Ante él hallábase Varenka, sumergida hasta la cintura en el agua, con la cabeza inclinada y la cabellera mojada entre las manos. El frío sonrosaba su cuerpo, sobre el que brillaban, como escamas, las gotas de agua iluminadas por el sol, y caían al río, deslizándose lentamente por la tersura de sus hombros y de su pecho, no sin reflejar antes la lumbre del sol largo tiempo, como si no quisieran separarse de la carne que habían lavado.

El agua de que sus cabellos estaban empapados se escurría por entre los dedos de la joven y caía a la corriente con un dulce ruido.

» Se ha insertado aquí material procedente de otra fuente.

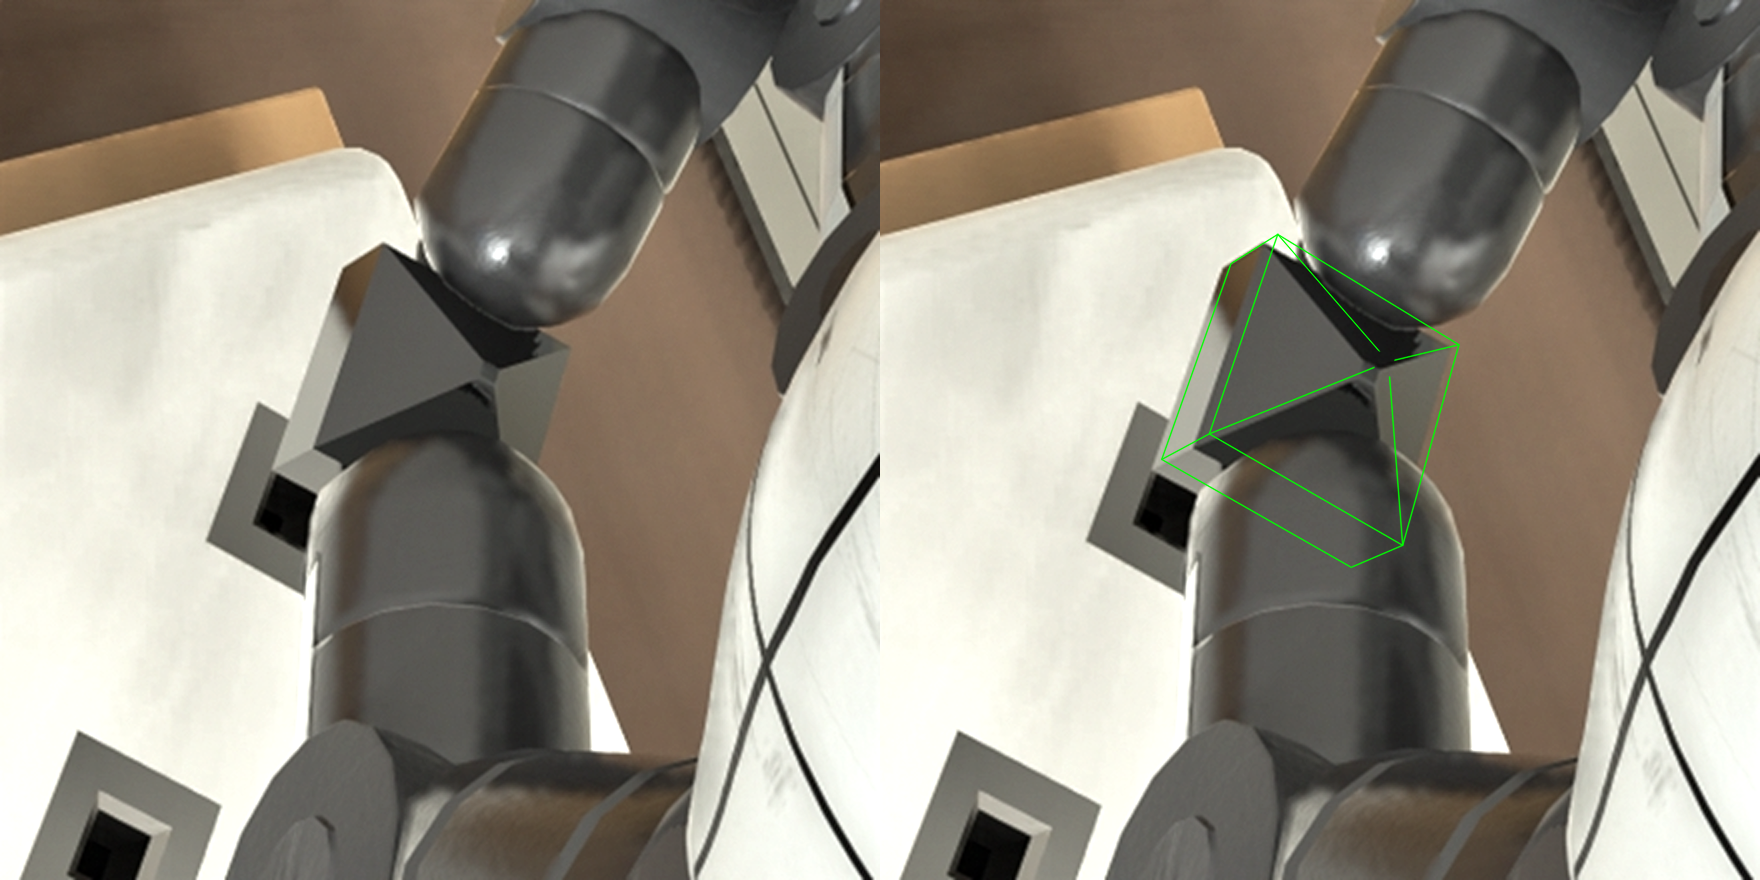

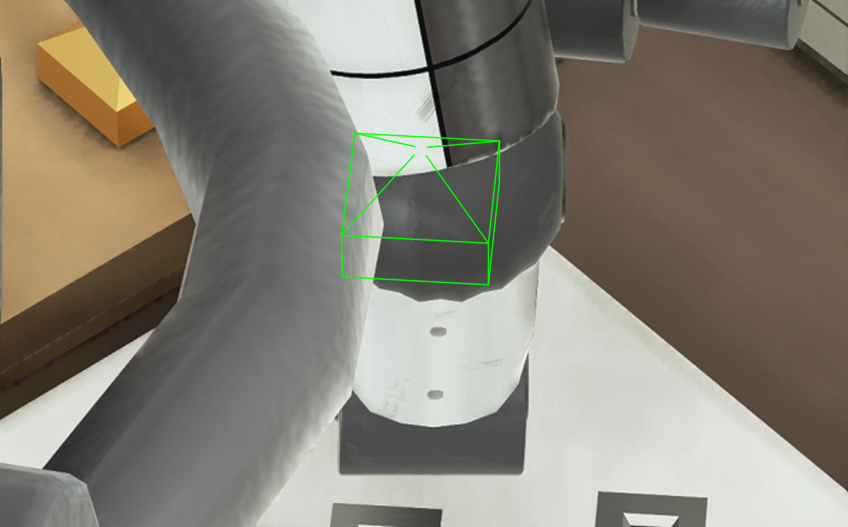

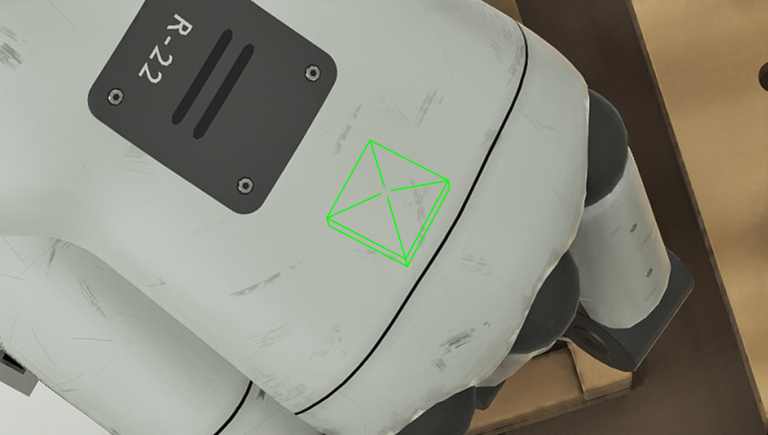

Hipólito Sergueievich miraba con arrobo, con devoción, a la muchacha, como si mirase algo sagrado, tan pura y armoniosa era aquella belleza en plena floración juvenil. No sentía otro deseo que el de admirarla. Sobre su cabeza, en una rama de nogal, cantaba y lloraba un ruiseñor; pero el ni siquiera lo oía: todo el mundo, toda la luz del sol se concentraba en aquel momento, para él, en aquella muchacha en pie en medio del agua, entre las ondas, que acariciaban suavemente su cuerpo y lo contorneaban silenciosas y plácidas.

Pero el bello espectáculo sólo duro algunos segundos: la muchacha levantó de pronto la cabeza y, lanzando un grito de cólera, se sumergió rápidamente hasta el cuello en el agua.